An international consensus

Health experts at the Second Meeting Consensus on Auditory Implants held in Valencia, Spain in February 2004 made the following recommendations:

“Bilateral cochlear implantation (CI) should be recommended in the following types of patient:

  1. Those in whom the benefits obtained with one CI is poor.
  2. In meningitis, that is developing cochlear ossification the implantation should be performed as soon as possible to achieve full insertion.
  3. Those who want to restore binaural hearing or need it in order to remain in their chosen profession.
  4. Children with permanent bilateral profound hearing loss. Special attention should be paid to young children who are in their speech and language acquisition periods.”

(E. Offeciers (Belgium), C. Morera (Spain), J. Muller (Germany), A. Huarte (Spain), J. Shllop (USA) & L. Cavelle (Spain), International consensus on bilateral cochlear implants and bimodal stimulation, 2004).

American Academy of Otolaryngology Head and Neck Surgeons

The Board of Directors of the Hearing Committee of the American Academy of Otolaryngology Head and Neck Surgeons has approved a position statement for bilateral cochlear implantation.

It reads as follows:

Position statement on bilateral cochlear implantation

“Although unilateral cochlear implantation (CI) generally provides good speech understanding in quiet, and has been highly successful in rehabilitation of deaf adults and children, patients with only one CI frequently report difficulty in every day listening conditions.

“Localization of sounds is not possible with only one implant, often creating a safety issue, and hearing in noise is very difficult. Over the past decade, a substantial literature has accumulated demonstrating improved speech intelligibility and sound localization with bilateral CIs.

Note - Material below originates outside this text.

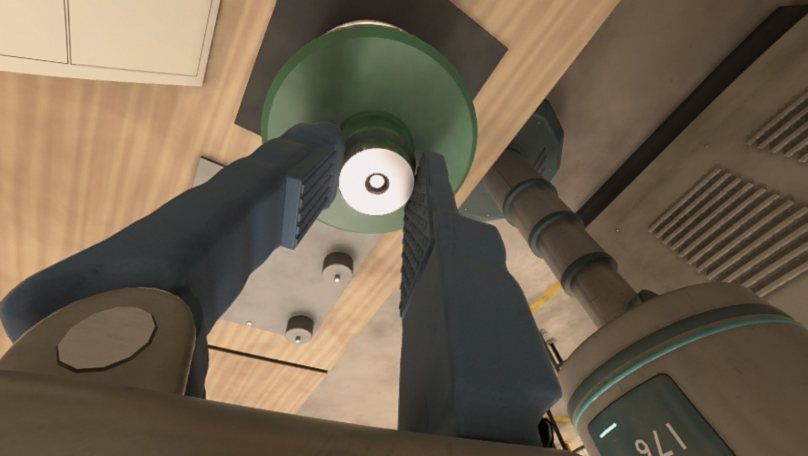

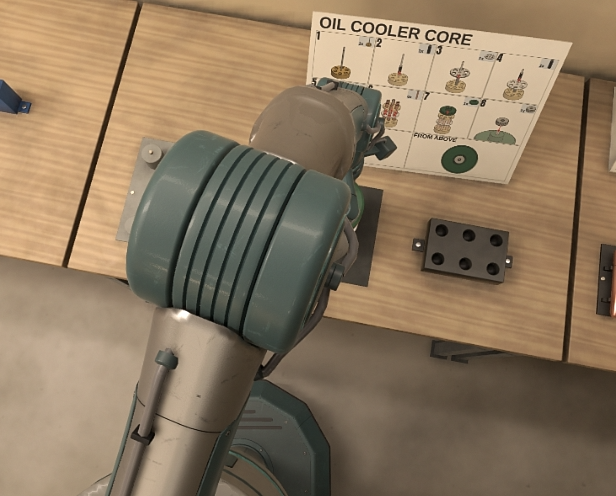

These findings are consistent with the psychoacoustic literature that shows the importance of bilateral hearing for normal hearing people and hearing aid recipients.

“The head shadow effect and central effects, based on integration of timing, frequency and level from the two ears, are possible only with binaural hearing and significantly improve speech understanding and sound localization compared to listening with only one CI. The literature is clear that both children and adults perform better with two CIs than with one.

“The William House Cochlear Implant Study Group acknowledges the findings reported in the literature and strongly endorses bilateral cochlear implantation in profoundly deaf adults and children. Bilateral cochlear implantation is now considered accepted medical practice.”